Kame'eleihiwa, 47, has a bachelor's degree in Hawaiian language, a degree in Pacific Island studies and a doctorate in Pacific and Hawaiian history, all from the University of Hawaii-Manoa. She has taught Hawaiian studies there since 1986, and authored the 1992 book, "Native Land and Foreign Desires: Pehea La E Pono Ai?"

Bullet Dennis "Bumpy" Kanahele: Kanahele, founder of the self-proclaimed independent Nation of Hawaii, entered the public eye when he and other activists occupied Makapuu and Kaupo beaches in 1993, claiming those were sovereign Hawaiian lands.

Kanahele was arrested and served a four-month prison sentence. Nation of Hawaii activists stayed on the beaches, and after more than a year of confrontations with the state, a compromise was reached: Kanahele's group moved to a 42-acre agricultural parcel in Waimanalo. Puuhonua O Waimanalo is home to about 20 families; negotiations for a state lease are ongoing.

Kanahele, 45, is working on several community-based efforts, including helping organize a bank owned and operated by native Hawaiians. He is also an elected delegate to the Native Hawaiian Convention and supports the independence model of sovereignty.

Bullet Robert G. Klein: Klein, an associate justice of the Hawaii Supreme Court from 1992 to 2000, is now a partner in the Honolulu law firm of McCorriston Miho Miller Mukai.

The firm is advising the Office of Hawaiian Affairs in wake of the U.S. Supreme Court's Rice vs.
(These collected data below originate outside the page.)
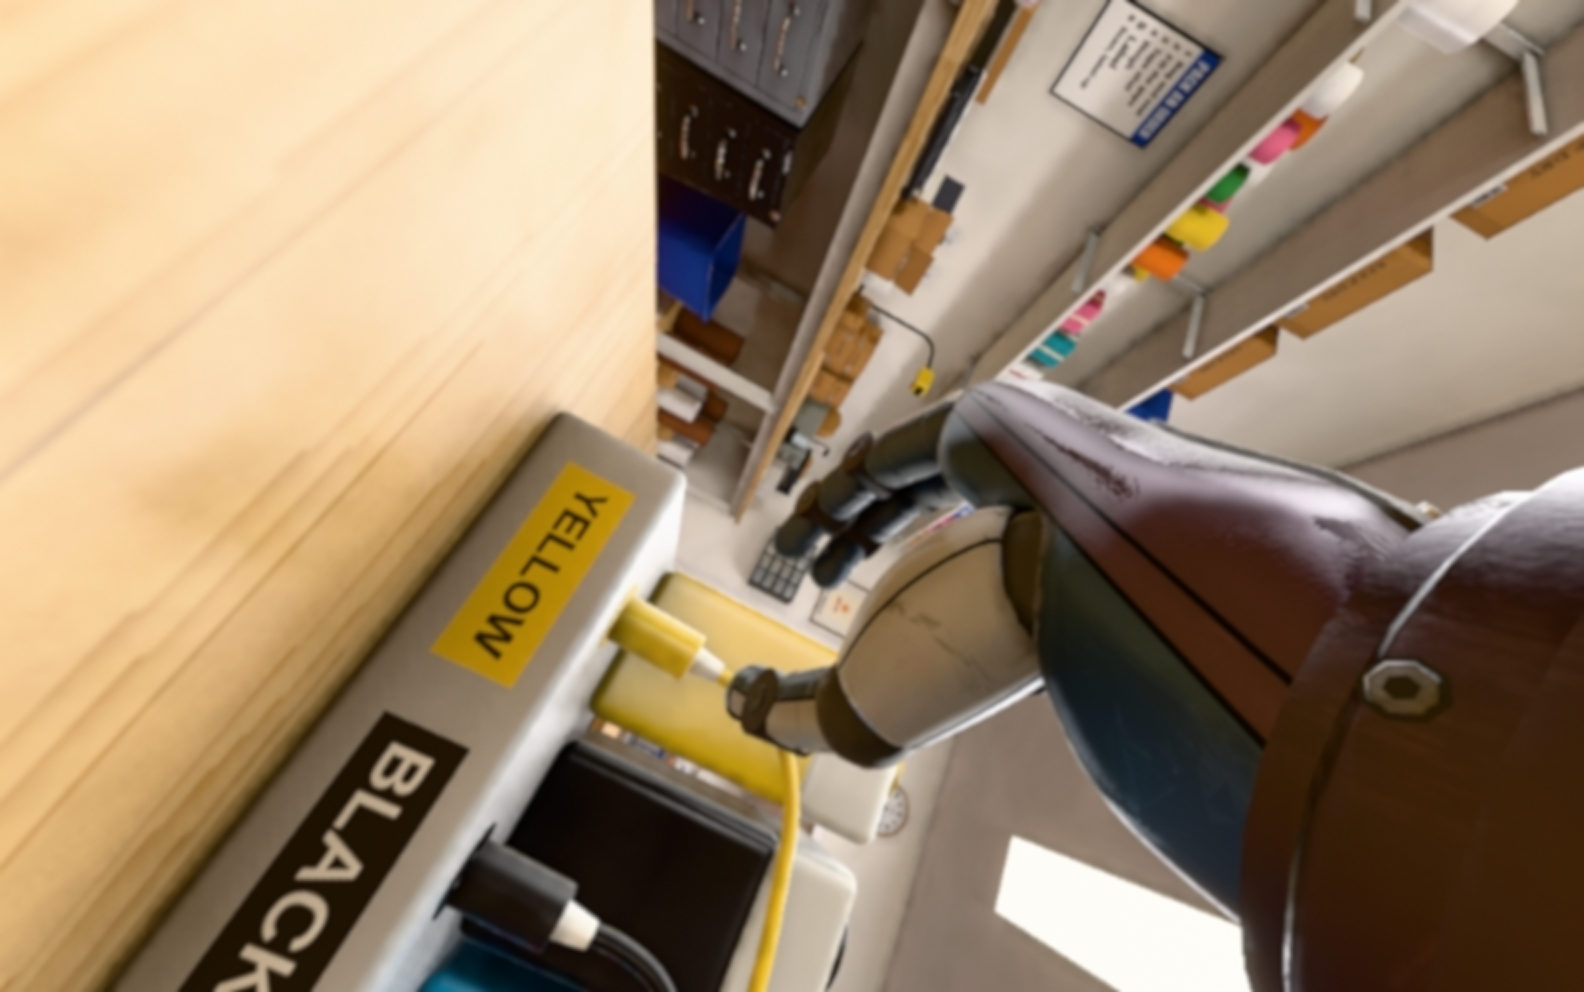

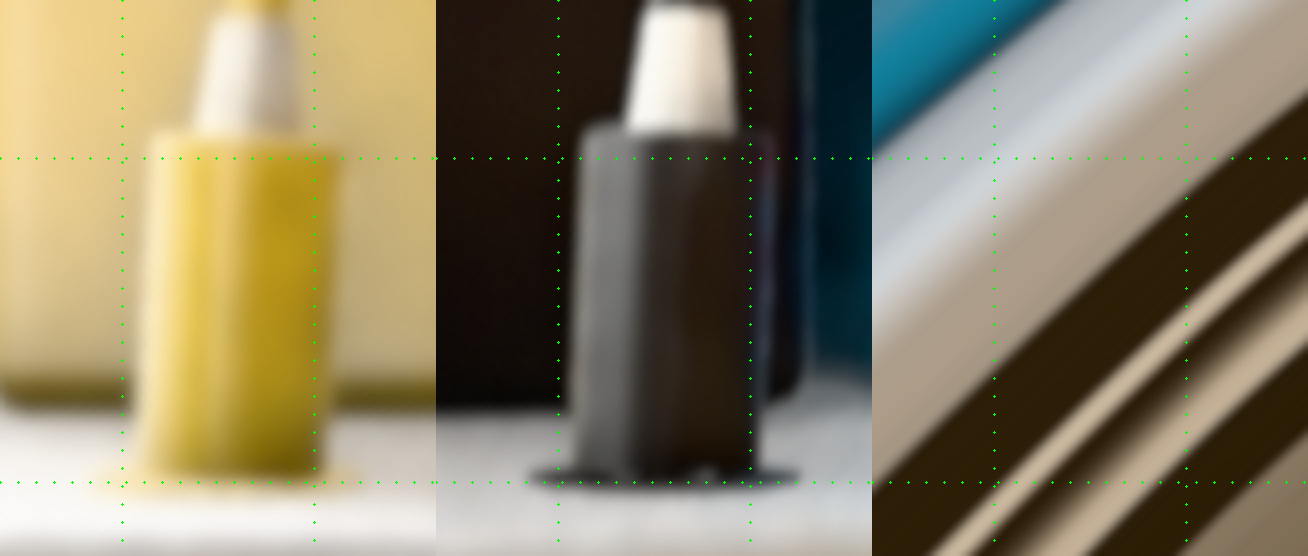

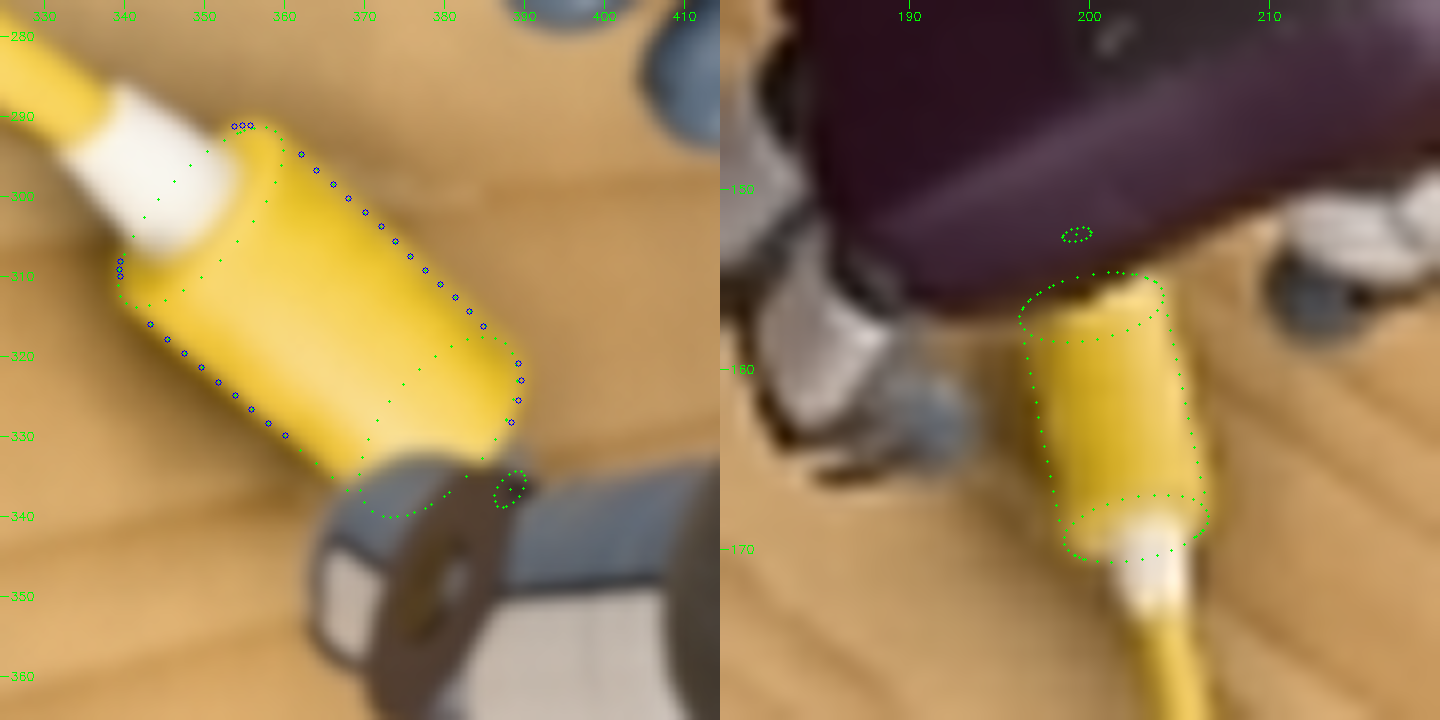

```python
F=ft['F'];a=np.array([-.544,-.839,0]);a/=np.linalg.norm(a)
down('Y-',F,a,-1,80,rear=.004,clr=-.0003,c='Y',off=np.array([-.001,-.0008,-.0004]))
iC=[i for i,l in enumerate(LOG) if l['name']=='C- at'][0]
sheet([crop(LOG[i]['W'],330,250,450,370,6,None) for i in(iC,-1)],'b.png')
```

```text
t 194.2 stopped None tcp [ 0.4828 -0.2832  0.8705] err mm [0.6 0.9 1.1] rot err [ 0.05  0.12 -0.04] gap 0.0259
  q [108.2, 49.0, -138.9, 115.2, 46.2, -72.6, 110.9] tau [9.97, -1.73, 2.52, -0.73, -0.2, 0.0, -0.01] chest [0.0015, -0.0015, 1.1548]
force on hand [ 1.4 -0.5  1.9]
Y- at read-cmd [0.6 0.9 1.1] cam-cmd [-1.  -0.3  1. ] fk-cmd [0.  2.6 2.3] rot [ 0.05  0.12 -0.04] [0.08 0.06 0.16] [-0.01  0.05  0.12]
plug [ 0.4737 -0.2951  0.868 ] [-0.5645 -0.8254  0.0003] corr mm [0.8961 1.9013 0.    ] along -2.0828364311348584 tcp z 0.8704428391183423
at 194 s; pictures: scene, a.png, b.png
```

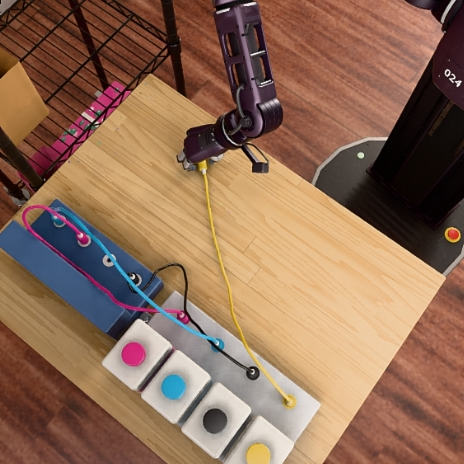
Cayetano ruling, which invalidated OHA's Hawaiians-only voting restrictions.

While on the high court, Klein authored the landmark decision expanding the rights of Hawaiians to enter some private property for traditional gathering, religious and cultural practices.

Klein, 52, was born in Honolulu and graduated from Punahou School, Stanford University (bachelor's degree) and the University of Oregon (law degree).
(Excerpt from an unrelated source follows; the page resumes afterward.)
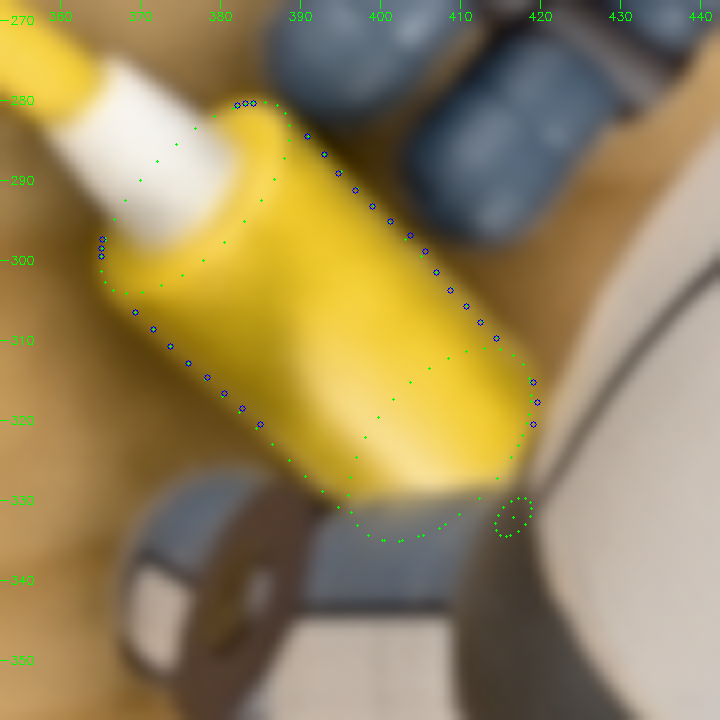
He was appointed as a First District Court judge in 1978, rose to the Circuit Court in 1984 and became Supreme Court associate justice in 1992. He retired two years before his 10-year term was to expire.

Bullet Charles Rose: As chairman of Aha Hawai'i 'Oiwi (Native Hawaiian Convention), Rose and other elected delegates are trying to bring Hawaiians to a consensus on what form of sovereignty to seek.
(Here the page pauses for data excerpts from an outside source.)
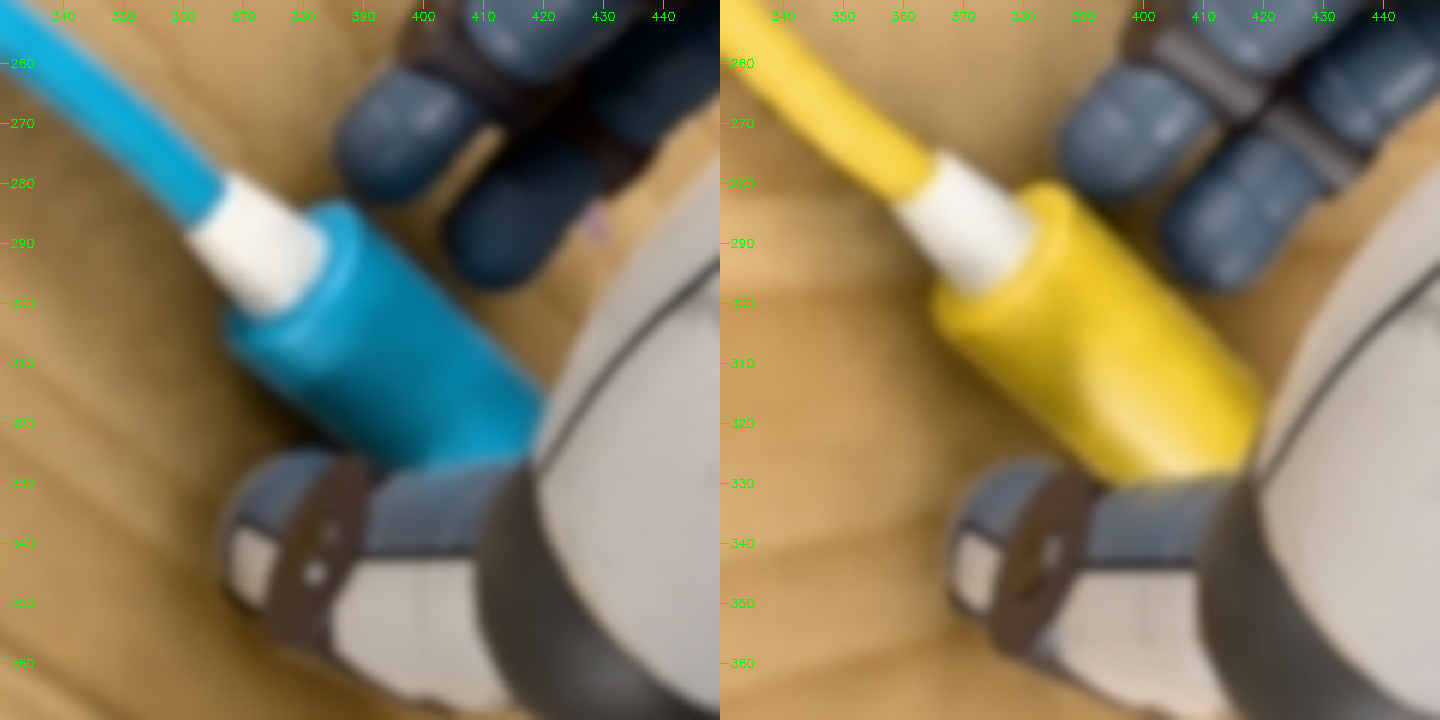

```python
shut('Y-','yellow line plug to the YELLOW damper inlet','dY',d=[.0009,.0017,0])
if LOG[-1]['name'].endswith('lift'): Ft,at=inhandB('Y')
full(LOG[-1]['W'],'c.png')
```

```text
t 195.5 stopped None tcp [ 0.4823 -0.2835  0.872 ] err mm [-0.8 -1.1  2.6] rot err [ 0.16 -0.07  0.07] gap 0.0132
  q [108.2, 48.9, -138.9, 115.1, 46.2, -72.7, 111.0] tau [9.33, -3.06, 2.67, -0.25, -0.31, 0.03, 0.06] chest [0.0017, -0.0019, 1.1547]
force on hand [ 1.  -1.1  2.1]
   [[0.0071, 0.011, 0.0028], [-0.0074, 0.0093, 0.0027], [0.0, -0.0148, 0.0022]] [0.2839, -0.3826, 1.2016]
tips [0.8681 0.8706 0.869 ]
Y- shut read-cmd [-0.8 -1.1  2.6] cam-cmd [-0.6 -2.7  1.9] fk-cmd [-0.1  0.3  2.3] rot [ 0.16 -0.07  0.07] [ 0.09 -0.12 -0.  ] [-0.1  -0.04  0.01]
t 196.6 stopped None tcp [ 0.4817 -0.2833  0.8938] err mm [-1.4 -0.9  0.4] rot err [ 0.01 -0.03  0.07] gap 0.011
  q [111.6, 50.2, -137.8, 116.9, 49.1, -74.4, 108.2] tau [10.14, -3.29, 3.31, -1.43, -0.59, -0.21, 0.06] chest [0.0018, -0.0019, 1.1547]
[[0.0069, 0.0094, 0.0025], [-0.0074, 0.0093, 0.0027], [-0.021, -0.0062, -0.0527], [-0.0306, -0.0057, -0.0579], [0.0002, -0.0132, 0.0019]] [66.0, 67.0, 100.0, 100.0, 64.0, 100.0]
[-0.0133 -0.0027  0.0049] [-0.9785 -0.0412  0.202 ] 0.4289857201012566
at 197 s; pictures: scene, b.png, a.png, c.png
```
The convention, which grew out of Ha Hawaii and is criticized by some other activists for being too closely affiliated with the state government, is "not a sovereignty group with a particular agenda," Rose says. "We are a people's process. We want to have the people choose."

Rose, 66, was born in Hilo, graduated from Honokaa High School and the University of Hawaii-Hilo, and long served as a police captain on the Big Island. Now retired from that job and living in Honolulu, he works as a staff investigator for the federal public defender's office.

Involved with community service for 29 years, Rose is first vice president of the Association of Hawaiian Civic Clubs, which has 49 clubs throughout Hawaii and in five other states.

Bullet Mililani Trask: Hawaiian nationalist Trask, long an outspoken critic of government treatment of Hawaiians, surprised many in 1998 when she ran for trustee of the state Office of Hawaiian Affairs.

Elected with a record number of votes, Trask has not toned down her style, making news most recently by calling for civil disobedience in the wake of the U.S. Supreme Court ruling invalidating Hawaiians-only OHA trustee elections.

Trask, who lives on the Big Island, has said she ran for the OHA board to make it more inclusive of all Hawaiians, especially those not tied to the state's ruling Democratic Party. She recently resigned her membership in Ka Lahui Hawai'i, the political action group she headed as elected kia'aina (governor) for eight years until 1998.

The 48-year-old Trask graduated from Kamehameha Schools and earned a bachelor's degree from San Jose State University and a law degree from the University of Santa Clara in California.